Jack's eyes... they'd seen a lot. And others saw a lot in them.

Those dark brown, sometimes beady eyes were the portals that took in the world. Middle-aged, now, with full, salt-and-pepper brows interrupted by a deep crease, those eyes. Life hadn't always been good, but it had always been full.

In the military, they'd seen a lot of action. In the Gulf they'd seen blood n' guts, pain and terror... soul-wrenching stuff that he often wanted to physically and emotionally shut out. He wanted, then, to just close those eyelids and erase the images captured by the camera of his mind... but it never worked.

In the desert, at night, when they finally closed in utter exhaustion, he did not find the mercy of dreamless oblivion. Instead he found the terror of remembered, intensified, and distorted reality. His eyeballs roamed restlessly under closed lids when that happened.

It was the same off-world, too, as leader of SG-1, though with much different enemies, in a different time, different locale, and with other men and women fighting by his side.

Jack's eyes had seen the noble – the acts of bravery and heroism, of selfless acts. He had only to concentrate just a bit to remember the situations, to bring those people's faces before him.
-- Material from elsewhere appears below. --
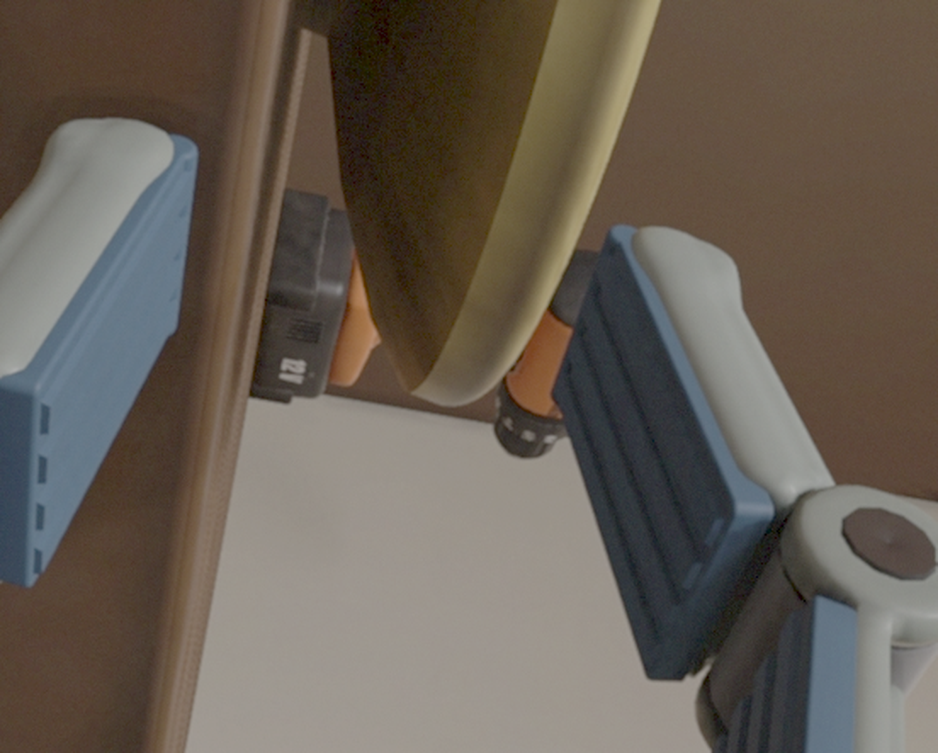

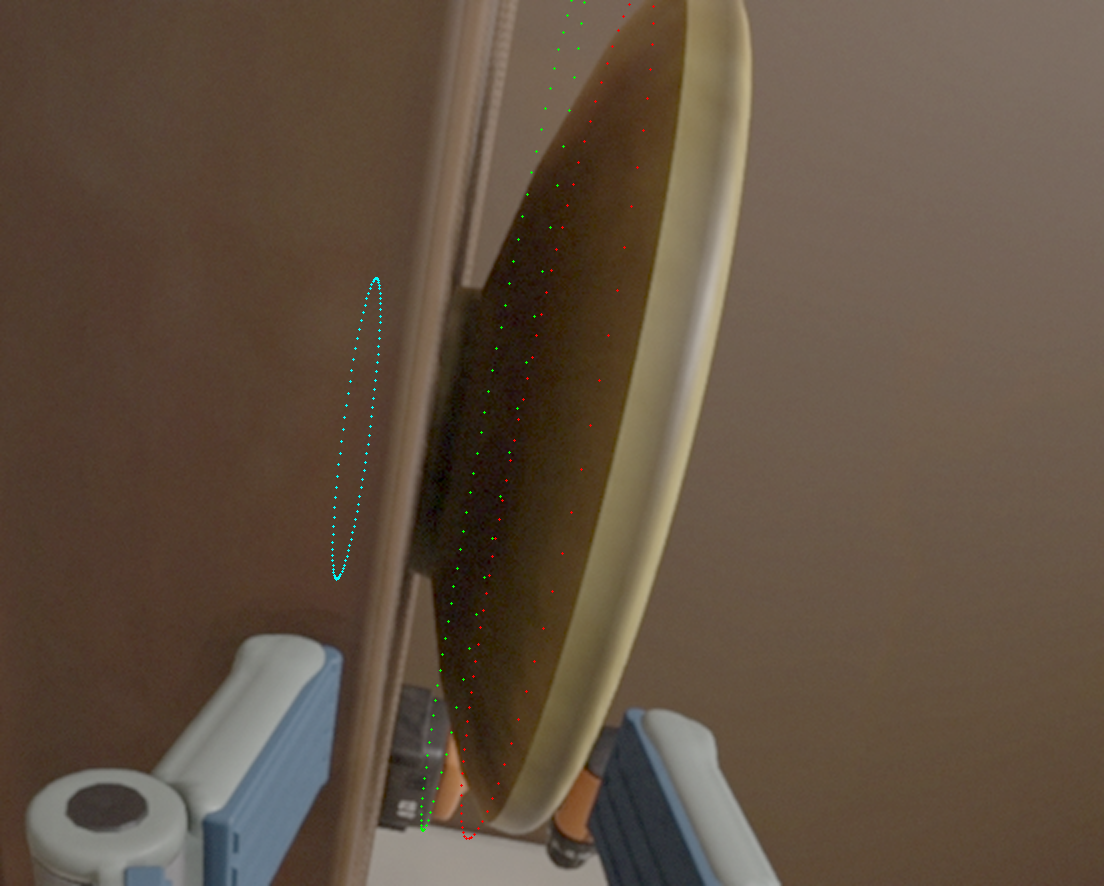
That was the only way some existed, now – in the recesses of his mind, and in the minds of others. They would never again be seen again in the "ordinary" sense.

Those eyes had seen things that were so damned wrong – political blustering and posturing, pride and belligerence. People who were out for "#1," and the rest of the world, or worlds, be damned. Things that should've been made right, but weren't always. His eyes would flash with impatience and disgust, then.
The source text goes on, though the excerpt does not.